My curiosity led me to email a man known simply as Eric, the owner of  I honestly wasn’t sure what to expect when I initially wrote him but what got was a very revealing insight into human nature that I found to be a bit frightening and over all very disconcerting. “True crime and specifically murder, is a money-making business”, as stated by Eric.  This was the single most powerful statement he made in his response, and was one I had heard and thought I at least partially understood before I began my research into the deadly sedan used by Shawcross to ferry the bodies of his victims to their final resting places.  A closer look reveals the ugliest truth of them all:  Murder is more than just a money maker; it is big business on a world wide scale.

Do you know how many people died during the First World War? Over 16 million are believed to have perished.  The Second World War took the lives of over 60 million.

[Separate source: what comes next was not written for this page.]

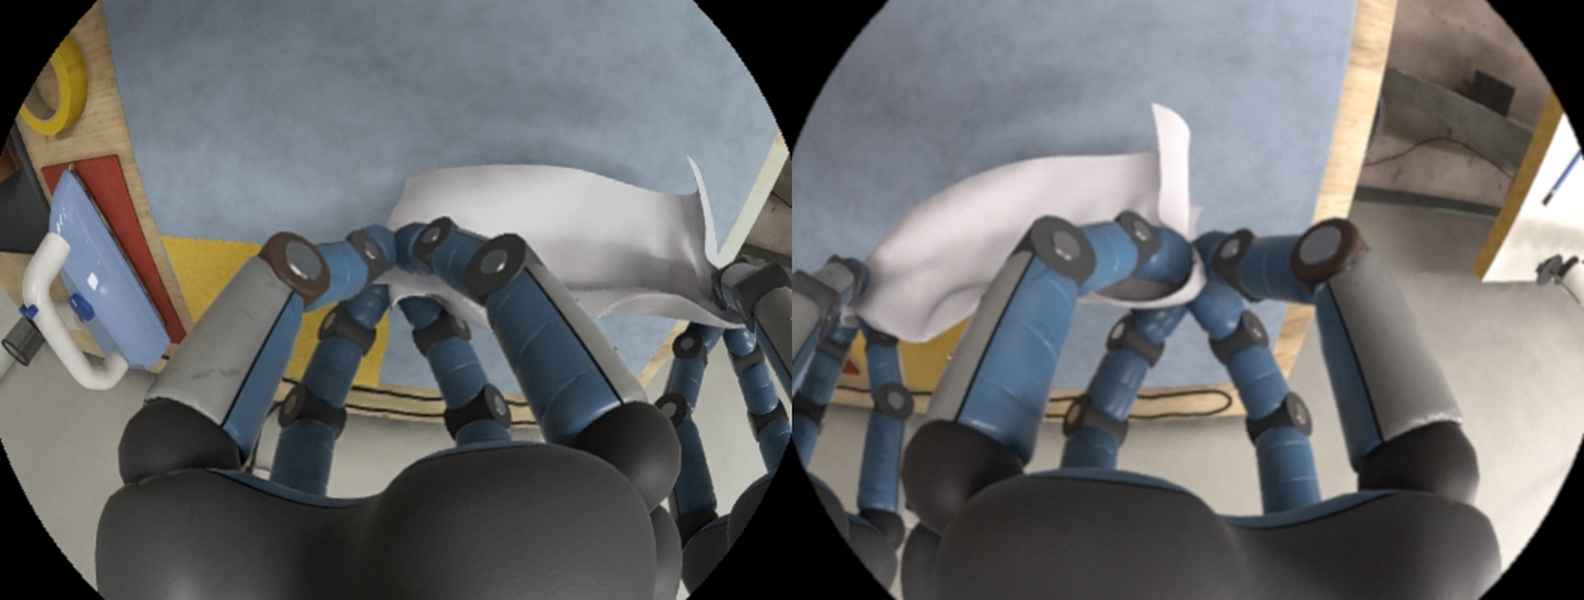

A lesser known fact is that prior to the bombing of Pearl Harbor and the sinking of U.S. ships by German u-boats, American supplied weapons to both sides of the war.  At the time that the rest of the world was fighting Americans were wallowing in the depths of the Great Depression. The war was essential to the economic rebound that occurred in the early 40’s.  If you take a look throughout the entire world in our documented history you will find examples of people in power benefiting from bloodshed.

A man born into poverty knows only the struggle and pain that comes with being a have-not. There aren’t too many jobs to be had where he lives. Eventually he grows tired of his destitute life and finds another much more illegal way to get his small taste of the so-called highlife.  A taste he believes is so sweet he would kill for a chance to sample it just once.  His desire causes him to devalue a human life to the point where taking one is less about the consequences and more about the gain.

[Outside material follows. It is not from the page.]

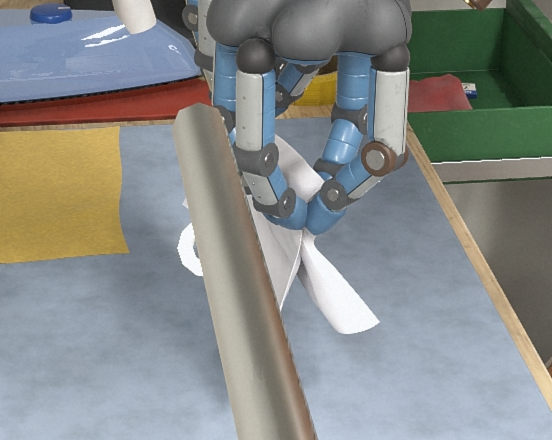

A business man sits in his corner office.  Maybe he wasn’t always wealthy but by now he is so far removed from that life it wouldn’t really matter. He outsources most of his business and does nothing to serve the communities his products are sold in. He is for all intents and purposes trying to bleed them dry. The properties that he owns are hovels that are near the point of collapse. They are breeding grounds for crime and violence. He could fix them but that would affect his bottom line, and in business that all that matters is the bottom line.

Both of these men kill. For one of them it’s fast, so fast in fact that by time he stops to think of the repercussions it’s over. For the other its slower, and more methodical, he is so displaced from the act that people are no more than figures and factors without faces or feelings. They are both murderers whose paths are littered with the bodies of the people they forsake to achieve their goals. Which brings me back to SerialKillersInk and other sites like it that sell the artwork and personal items of some of the nation’s most notorious criminals.

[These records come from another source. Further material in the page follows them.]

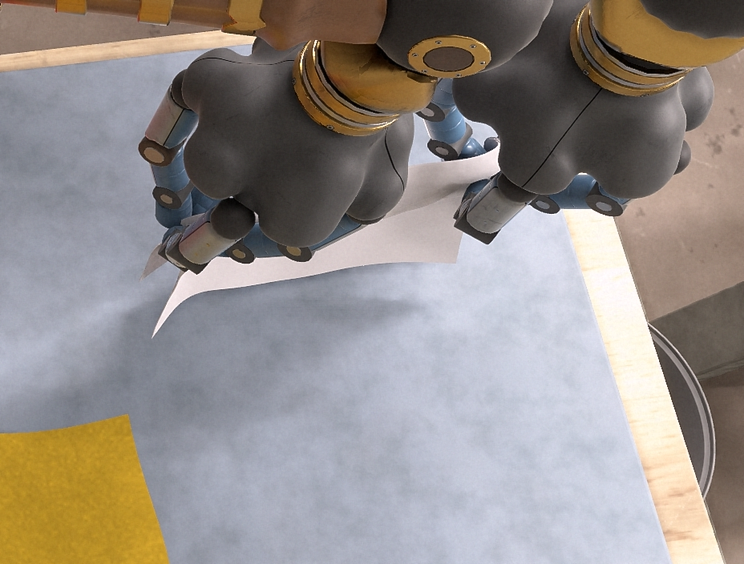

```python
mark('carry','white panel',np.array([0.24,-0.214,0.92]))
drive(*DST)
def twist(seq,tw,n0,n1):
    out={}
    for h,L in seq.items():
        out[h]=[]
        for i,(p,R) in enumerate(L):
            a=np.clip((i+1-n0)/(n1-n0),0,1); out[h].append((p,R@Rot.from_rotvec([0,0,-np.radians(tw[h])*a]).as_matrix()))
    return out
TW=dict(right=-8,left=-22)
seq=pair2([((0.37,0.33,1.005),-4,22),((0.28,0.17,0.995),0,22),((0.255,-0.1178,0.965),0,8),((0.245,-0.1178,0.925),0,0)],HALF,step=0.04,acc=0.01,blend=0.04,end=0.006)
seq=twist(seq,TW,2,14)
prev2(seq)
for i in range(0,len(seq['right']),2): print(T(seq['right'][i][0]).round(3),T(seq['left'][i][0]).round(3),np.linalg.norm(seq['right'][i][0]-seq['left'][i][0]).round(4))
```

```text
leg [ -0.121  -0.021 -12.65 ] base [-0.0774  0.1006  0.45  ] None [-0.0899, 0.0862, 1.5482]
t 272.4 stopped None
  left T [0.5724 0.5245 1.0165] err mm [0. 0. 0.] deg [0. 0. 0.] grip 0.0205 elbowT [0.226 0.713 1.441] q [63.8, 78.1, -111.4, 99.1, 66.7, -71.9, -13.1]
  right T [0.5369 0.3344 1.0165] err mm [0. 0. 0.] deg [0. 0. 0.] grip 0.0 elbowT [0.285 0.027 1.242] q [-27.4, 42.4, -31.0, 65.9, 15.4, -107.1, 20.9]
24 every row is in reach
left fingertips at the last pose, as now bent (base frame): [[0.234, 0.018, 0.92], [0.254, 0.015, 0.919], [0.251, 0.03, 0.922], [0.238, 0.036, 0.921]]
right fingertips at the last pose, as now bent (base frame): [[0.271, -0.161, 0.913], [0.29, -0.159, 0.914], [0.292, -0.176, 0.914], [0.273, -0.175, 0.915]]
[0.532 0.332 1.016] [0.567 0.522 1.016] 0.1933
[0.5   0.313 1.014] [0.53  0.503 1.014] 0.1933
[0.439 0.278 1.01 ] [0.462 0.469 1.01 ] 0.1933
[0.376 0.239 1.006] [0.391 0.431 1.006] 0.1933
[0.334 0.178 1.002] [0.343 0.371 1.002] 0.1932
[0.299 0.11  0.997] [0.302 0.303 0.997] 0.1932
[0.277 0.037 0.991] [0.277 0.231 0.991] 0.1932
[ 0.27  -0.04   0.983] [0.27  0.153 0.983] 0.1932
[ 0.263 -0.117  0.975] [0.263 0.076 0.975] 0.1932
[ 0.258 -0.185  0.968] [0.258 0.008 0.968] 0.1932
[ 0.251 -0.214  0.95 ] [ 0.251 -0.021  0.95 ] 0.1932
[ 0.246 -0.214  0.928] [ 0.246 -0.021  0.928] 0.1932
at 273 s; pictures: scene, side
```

Despite the perceived depravity and lack of sympathy for innocent victims of the crimes SerialKillersInk is just a business, like any other, that has found a way to profit from the curious and eccentric fascinations of the masses. If there is fault to be found here then society itself is to blame.

Regimes have risen and fallen; countries have been founded and forged, with their avenues to power lubricated by carnage and darkness. So these sites that profit from the works of killers are no more than just new entrants to the world of murder for money. In fact, they may be to most civil of those who turn a profit from death.

Now back to Arthur Shawcross’s car.  Maybe it’s worth money, maybe it’s not. That really depends on who is assigning value to it and those that recognize that value and acknowledge it.  The truth is that its value and relevance was assigned to it by the evolution of a societal bloodlust that grows from a ravenous need for power. Forget about the car and who bought the hubcaps.

Greed and supremacy are the real vehicles of murder and every single one of are bustling about trying to find a way to get a little piece.